The Bechers found an aesthetic in what they photographed, a sculptural quality, snapping them in neutral, objective conditions, under overcast skies. Clearly they felt affection for these objects, yet tried to squeeze their own personal subjectivity out of their subject matter, treating these artefacts instead as isolated scientific specimens. Maybe the fusion of aesthetics, affection, and a desire to identify pure form contributes to the classificatory problem.

So much has been lost. One took a pride in local industry, in its power and productivity, and in its installations – despite their size, harshness and intrusiveness. So many places were one-industry towns, especially in the case, for example, of coal and steel. Obviously there was an emotional investment in them from an economic perspective, even one of survival, but that investment had its physical symbols too. For them there was a regard – even a love - of the relevant structures, however supposedly stark and unlovely, smelly or environmentally unfriendly. We’ve all seen film of people weeping as pit head gear is dynamited, or as cooling towers or landmark chimneys are felled. Symbols of a way of life, gone forever.

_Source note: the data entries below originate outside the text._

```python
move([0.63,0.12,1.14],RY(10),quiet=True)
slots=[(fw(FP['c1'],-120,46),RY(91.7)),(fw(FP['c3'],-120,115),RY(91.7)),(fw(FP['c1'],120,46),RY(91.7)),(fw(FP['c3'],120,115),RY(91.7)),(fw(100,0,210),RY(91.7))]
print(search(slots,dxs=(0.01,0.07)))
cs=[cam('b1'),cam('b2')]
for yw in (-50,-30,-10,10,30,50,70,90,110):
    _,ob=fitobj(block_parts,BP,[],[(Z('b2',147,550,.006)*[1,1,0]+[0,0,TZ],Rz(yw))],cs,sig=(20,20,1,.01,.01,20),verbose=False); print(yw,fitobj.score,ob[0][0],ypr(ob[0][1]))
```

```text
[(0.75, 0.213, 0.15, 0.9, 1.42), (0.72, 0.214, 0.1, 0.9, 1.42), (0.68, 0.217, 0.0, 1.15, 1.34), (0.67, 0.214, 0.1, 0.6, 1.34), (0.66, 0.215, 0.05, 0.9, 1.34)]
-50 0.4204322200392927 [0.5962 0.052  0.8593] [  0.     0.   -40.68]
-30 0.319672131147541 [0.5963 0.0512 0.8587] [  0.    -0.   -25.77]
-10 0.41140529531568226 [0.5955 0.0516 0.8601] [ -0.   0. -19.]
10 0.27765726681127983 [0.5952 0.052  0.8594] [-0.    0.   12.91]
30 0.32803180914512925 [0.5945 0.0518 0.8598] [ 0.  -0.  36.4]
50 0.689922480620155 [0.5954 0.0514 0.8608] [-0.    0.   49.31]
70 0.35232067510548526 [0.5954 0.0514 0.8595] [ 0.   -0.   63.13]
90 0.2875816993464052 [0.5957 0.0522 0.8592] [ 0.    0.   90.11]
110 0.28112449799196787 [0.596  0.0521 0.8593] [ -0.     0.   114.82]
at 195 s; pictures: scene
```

One recalls how every town had its gasworks, often on a site by the railway; it would be distinctive, a source of local affection and jokes in bad odour. Reading (the town, not the activity) was one such place, and the final approaches into King’s Cross and St Pancras were famous in this respect. Approaching Birmingham New Street from the north east were the two massive and seemingly leaning gasholders at Washwood Heath, shamefully dismantled just a few years ago. Etruria gasworks, in the Potteries, was huge; it’s now a retail park. That’s what we’ve become. Didcot had a distinctive solitary gasholder long before it acquired a power station. A friendly looking thing it was, slightly olde worlde. The variegated gasholders at Kennington Oval, next to the cricket ground, are still surely a part of our national heritage, or at least the televisual rendition of it. Many parts of the capital, like parts of many other towns and cities, were – shall we say – flavoured by their gasworks: Fulham, Battersea, Wandsworth, the Old Kent Road, Stepney, Bromley-by-Bow, Kensal Green, Beckton. Not much of those left now.

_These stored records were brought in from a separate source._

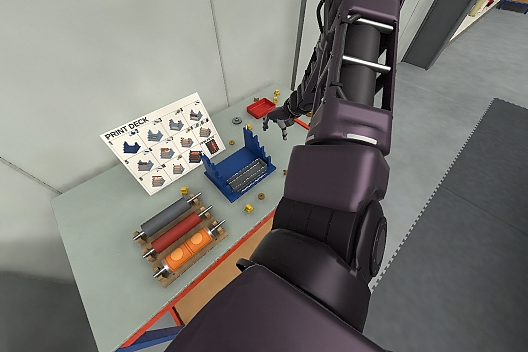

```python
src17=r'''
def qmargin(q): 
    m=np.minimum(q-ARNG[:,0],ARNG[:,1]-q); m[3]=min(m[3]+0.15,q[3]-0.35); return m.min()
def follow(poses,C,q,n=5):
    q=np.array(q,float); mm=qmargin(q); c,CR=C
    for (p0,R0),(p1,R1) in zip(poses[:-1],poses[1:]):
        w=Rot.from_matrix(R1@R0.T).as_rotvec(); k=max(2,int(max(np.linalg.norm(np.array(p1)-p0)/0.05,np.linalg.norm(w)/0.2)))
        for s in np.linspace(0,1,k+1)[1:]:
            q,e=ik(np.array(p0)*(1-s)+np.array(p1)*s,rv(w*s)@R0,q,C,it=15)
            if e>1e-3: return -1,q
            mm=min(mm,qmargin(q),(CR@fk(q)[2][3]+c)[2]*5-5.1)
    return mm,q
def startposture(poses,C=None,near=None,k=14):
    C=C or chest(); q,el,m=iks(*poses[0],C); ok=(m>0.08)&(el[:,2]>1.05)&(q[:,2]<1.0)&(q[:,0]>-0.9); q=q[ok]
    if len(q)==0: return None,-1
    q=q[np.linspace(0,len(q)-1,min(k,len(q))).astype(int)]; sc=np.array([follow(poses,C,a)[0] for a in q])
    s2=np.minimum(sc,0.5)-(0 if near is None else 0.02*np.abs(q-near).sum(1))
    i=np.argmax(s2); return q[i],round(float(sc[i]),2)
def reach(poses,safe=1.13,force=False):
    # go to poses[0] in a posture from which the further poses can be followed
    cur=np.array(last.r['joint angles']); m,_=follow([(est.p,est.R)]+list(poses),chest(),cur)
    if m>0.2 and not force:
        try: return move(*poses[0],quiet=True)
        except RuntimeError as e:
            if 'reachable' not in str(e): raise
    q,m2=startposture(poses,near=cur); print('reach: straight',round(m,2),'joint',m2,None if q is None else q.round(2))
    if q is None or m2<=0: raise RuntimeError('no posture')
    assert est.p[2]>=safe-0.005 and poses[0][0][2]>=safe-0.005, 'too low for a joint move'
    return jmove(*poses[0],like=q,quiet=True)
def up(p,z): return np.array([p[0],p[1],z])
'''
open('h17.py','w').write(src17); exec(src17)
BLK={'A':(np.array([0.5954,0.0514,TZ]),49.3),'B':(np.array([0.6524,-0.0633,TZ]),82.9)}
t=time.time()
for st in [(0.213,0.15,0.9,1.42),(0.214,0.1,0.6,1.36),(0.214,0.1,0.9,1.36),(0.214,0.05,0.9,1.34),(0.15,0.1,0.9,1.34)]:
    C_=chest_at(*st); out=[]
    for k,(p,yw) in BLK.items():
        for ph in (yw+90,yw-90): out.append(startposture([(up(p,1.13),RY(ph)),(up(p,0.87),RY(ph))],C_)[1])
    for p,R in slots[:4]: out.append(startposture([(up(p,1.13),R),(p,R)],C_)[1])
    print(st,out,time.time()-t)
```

Things felt differently then. Pride, optimism. Little standardisation, lots of quirky local input, peculiar and vernacular, easy to understand, easy to find interesting, easy to find a sense of personal ownership for, or identification with. “That’s my gasworks”. “It’s mine”. “That’s my smell” (as it were). Remember that feeling?

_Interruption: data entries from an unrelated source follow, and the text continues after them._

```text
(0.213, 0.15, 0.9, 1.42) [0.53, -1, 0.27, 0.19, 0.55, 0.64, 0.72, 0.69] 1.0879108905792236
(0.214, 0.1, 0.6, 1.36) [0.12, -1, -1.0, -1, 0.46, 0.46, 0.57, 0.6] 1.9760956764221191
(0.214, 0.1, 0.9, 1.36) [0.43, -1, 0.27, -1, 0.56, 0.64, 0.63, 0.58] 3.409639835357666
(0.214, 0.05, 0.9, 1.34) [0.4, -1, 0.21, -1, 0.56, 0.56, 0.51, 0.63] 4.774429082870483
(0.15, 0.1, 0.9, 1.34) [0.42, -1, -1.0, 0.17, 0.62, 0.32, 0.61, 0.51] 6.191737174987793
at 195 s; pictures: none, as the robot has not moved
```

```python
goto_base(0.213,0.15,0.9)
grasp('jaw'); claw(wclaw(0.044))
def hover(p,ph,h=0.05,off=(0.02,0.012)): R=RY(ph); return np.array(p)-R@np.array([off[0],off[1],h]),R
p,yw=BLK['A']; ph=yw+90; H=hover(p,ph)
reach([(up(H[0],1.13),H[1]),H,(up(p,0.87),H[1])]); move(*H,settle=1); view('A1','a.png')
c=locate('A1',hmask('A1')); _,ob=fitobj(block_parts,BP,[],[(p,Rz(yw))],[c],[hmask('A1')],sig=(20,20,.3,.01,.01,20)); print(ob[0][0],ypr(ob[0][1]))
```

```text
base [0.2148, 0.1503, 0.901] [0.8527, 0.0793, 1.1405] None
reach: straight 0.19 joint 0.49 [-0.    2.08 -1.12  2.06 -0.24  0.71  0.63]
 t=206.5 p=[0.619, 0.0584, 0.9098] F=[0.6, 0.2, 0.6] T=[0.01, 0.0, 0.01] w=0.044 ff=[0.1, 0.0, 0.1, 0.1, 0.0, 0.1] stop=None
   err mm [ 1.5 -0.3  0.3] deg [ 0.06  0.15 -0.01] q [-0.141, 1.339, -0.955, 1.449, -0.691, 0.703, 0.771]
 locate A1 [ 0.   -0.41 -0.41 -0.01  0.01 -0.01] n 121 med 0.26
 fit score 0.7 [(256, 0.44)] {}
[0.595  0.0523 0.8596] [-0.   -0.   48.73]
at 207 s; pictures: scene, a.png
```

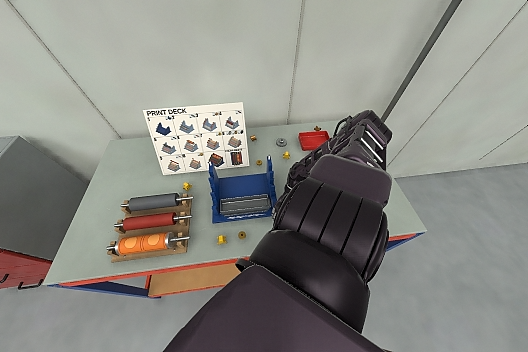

Enter the national grid, not as part of an unhappy argument against the drawbacks of modernity, but as the provider of further examples. Recall the masses of cooling towers (usually in groups of even numbers), along the Trent valley and up into Yorkshire (Willington, Drakelow, Ratcliffe-on-Soar, High Marnham, Ferrybridge, Drax, Eggborough and several others), and occasionally elsewhere, like Fidler’s Ferry on the Mersey. Most of these still survive, for the time being, though coal-fired power stations are now doomed for environmental reasons. Maybe, though, their cooling towers could be left as inspirational monuments, relics from a more optimistic, futuristic, modernistic age. Perhaps, someone could even produce an at least halfway decent illustrated book celebrating them and explaining how they came to look that way. There is more to be done.